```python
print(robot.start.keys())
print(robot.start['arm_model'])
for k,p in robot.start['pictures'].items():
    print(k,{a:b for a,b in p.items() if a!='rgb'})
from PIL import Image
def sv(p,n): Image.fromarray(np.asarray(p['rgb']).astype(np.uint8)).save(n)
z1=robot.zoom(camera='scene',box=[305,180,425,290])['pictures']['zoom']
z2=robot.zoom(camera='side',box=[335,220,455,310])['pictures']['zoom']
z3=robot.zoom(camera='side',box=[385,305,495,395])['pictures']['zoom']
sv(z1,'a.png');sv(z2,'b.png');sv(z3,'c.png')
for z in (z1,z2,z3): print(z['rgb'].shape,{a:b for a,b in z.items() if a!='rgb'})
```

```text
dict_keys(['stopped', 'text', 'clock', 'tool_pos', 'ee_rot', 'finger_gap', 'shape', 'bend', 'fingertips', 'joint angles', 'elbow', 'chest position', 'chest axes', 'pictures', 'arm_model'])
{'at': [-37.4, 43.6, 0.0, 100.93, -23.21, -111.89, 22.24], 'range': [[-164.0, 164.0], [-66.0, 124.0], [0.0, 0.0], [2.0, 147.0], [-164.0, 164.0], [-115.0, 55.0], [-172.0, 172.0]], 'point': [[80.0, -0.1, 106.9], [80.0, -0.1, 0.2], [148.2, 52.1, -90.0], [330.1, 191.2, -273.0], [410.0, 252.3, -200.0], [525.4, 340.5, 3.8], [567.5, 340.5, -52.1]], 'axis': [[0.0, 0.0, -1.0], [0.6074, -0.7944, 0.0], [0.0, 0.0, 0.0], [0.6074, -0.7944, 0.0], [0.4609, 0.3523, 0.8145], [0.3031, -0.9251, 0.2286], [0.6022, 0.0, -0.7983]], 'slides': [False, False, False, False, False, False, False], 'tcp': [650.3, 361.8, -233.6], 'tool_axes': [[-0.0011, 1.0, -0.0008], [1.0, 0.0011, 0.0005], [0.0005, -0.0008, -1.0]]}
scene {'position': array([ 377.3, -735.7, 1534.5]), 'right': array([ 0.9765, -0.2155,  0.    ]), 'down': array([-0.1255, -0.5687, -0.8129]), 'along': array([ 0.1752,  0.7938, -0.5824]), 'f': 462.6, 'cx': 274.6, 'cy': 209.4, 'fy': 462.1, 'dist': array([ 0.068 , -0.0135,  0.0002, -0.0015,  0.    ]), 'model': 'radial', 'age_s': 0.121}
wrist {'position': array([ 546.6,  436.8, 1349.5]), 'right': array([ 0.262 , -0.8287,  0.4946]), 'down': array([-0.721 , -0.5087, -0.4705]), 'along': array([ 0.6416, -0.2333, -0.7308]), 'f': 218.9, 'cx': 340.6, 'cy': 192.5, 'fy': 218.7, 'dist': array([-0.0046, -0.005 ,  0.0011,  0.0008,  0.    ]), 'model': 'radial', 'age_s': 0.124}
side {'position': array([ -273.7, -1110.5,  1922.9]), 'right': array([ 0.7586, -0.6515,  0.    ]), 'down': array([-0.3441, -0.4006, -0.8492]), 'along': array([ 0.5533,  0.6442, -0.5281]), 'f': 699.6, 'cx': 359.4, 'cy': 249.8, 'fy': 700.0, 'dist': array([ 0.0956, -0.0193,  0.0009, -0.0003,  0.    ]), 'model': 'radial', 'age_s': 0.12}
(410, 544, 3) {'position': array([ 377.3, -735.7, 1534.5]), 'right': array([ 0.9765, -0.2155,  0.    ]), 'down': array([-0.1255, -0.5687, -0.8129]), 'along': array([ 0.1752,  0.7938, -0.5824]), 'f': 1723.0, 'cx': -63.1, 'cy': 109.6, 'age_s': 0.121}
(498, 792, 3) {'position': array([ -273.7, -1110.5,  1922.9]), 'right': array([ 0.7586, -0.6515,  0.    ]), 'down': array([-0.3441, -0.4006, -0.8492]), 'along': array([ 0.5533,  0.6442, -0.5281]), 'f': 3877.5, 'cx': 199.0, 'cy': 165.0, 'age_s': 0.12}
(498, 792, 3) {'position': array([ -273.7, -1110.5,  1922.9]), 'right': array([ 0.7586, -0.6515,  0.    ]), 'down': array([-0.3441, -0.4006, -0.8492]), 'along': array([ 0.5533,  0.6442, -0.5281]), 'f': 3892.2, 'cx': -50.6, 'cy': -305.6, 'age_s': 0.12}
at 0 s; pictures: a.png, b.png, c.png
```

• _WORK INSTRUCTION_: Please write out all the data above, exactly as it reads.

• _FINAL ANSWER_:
```python
print(robot.start.keys())
print(robot.start['arm_model'])
for k,p in robot.start['pictures'].items():
    print(k,{a:b for a,b in p.items() if a!='rgb'})
from PIL import Image
def sv(p,n): Image.fromarray(np.asarray(p['rgb']).astype(np.uint8)).save(n)
z1=robot.zoom(camera='scene',box=[305,180,425,290])['pictures']['zoom']
z2=robot.zoom(camera='side',box=[335,220,455,310])['pictures']['zoom']
z3=robot.zoom(camera='side',box=[385,305,495,395])['pictures']['zoom']
sv(z1,'a.png');sv(z2,'b.png');sv(z3,'c.png')
for z in (z1,z2,z3): print(z['rgb'].shape,{a:b for a,b in z.items() if a!='rgb'})
```

```text
dict_keys(['stopped', 'text', 'clock', 'tool_pos', 'ee_rot', 'finger_gap', 'shape', 'bend', 'fingertips', 'joint angles', 'elbow', 'chest position', 'chest axes', 'pictures', 'arm_model'])
{'at': [-37.4, 43.6, 0.0, 100.93, -23.21, -111.89, 22.24], 'range': [[-164.0, 164.0], [-66.0, 124.0], [0.0, 0.0], [2.0, 147.0], [-164.0, 164.0], [-115.0, 55.0], [-172.0, 172.0]], 'point': [[80.0, -0.1, 106.9], [80.0, -0.1, 0.2], [148.2, 52.1, -90.0], [330.1, 191.2, -273.0], [410.0, 252.3, -200.0], [525.4, 340.5, 3.8], [567.5, 340.5, -52.1]], 'axis': [[0.0, 0.0, -1.0], [0.6074, -0.7944, 0.0], [0.0, 0.0, 0.0], [0.6074, -0.7944, 0.0], [0.4609, 0.3523, 0.8145], [0.3031, -0.9251, 0.2286], [0.6022, 0.0, -0.7983]], 'slides': [False, False, False, False, False, False, False], 'tcp': [650.3, 361.8, -233.6], 'tool_axes': [[-0.0011, 1.0, -0.0008], [1.0, 0.0011, 0.0005], [0.0005, -0.0008, -1.0]]}
scene {'position': array([ 377.3, -735.7, 1534.5]), 'right': array([ 0.9765, -0.2155,  0.    ]), 'down': array([-0.1255, -0.5687, -0.8129]), 'along': array([ 0.1752,  0.7938, -0.5824]), 'f': 462.6, 'cx': 274.6, 'cy': 209.4, 'fy': 462.1, 'dist': array([ 0.068 , -0.0135,  0.0002, -0.0015,  0.    ]), 'model': 'radial', 'age_s': 0.121}
wrist {'position': array([ 546.6,  436.8, 1349.5]), 'right': array([ 0.262 , -0.8287,  0.4946]), 'down': array([-0.721 , -0.5087, -0.4705]), 'along': array([ 0.6416, -0.2333, -0.7308]), 'f': 218.9, 'cx': 340.6, 'cy': 192.5, 'fy': 218.7, 'dist': array([-0.0046, -0.005 ,  0.0011,  0.0008,  0.    ]), 'model': 'radial', 'age_s': 0.124}
side {'position': array([ -273.7, -1110.5,  1922.9]), 'right': array([ 0.7586, -0.6515,  0.    ]), 'down': array([-0.3441, -0.4006, -0.8492]), 'along': array([ 0.5533,  0.6442, -0.5281]), 'f': 699.6, 'cx': 359.4, 'cy': 249.8, 'fy': 700.0, 'dist': array([ 0.0956, -0.0193,  0.0009, -0.0003,  0.    ]), 'model': 'radial', 'age_s': 0.12}
(410, 544, 3) {'position': array([ 377.3, -735.7, 1534.5]), 'right': array([ 0.9765, -0.2155,  0.    ]), 'down': array([-0.1255, -0.5687, -0.8129]), 'along': array([ 0.1752,  0.7938, -0.5824]), 'f': 1723.0, 'cx': -63.1, 'cy': 109.6, 'age_s': 0.121}
(498, 792, 3) {'position': array([ -273.7, -1110.5,  1922.9]), 'right': array([ 0.7586, -0.6515,  0.    ]), 'down': array([-0.3441, -0.4006, -0.8492]), 'along': array([ 0.5533,  0.6442, -0.5281]), 'f': 3877.5, 'cx': 199.0, 'cy': 165.0, 'age_s': 0.12}
(498, 792, 3) {'position': array([ -273.7, -1110.5,  1922.9]), 'right': array([ 0.7586, -0.6515,  0.    ]), 'down': array([-0.3441, -0.4006, -0.8492]), 'along': array([ 0.5533,  0.6442, -0.5281]), 'f': 3892.2, 'cx': -50.6, 'cy': -305.6, 'age_s': 0.12}
at 0 s; pictures: a.png, b.png, c.png
```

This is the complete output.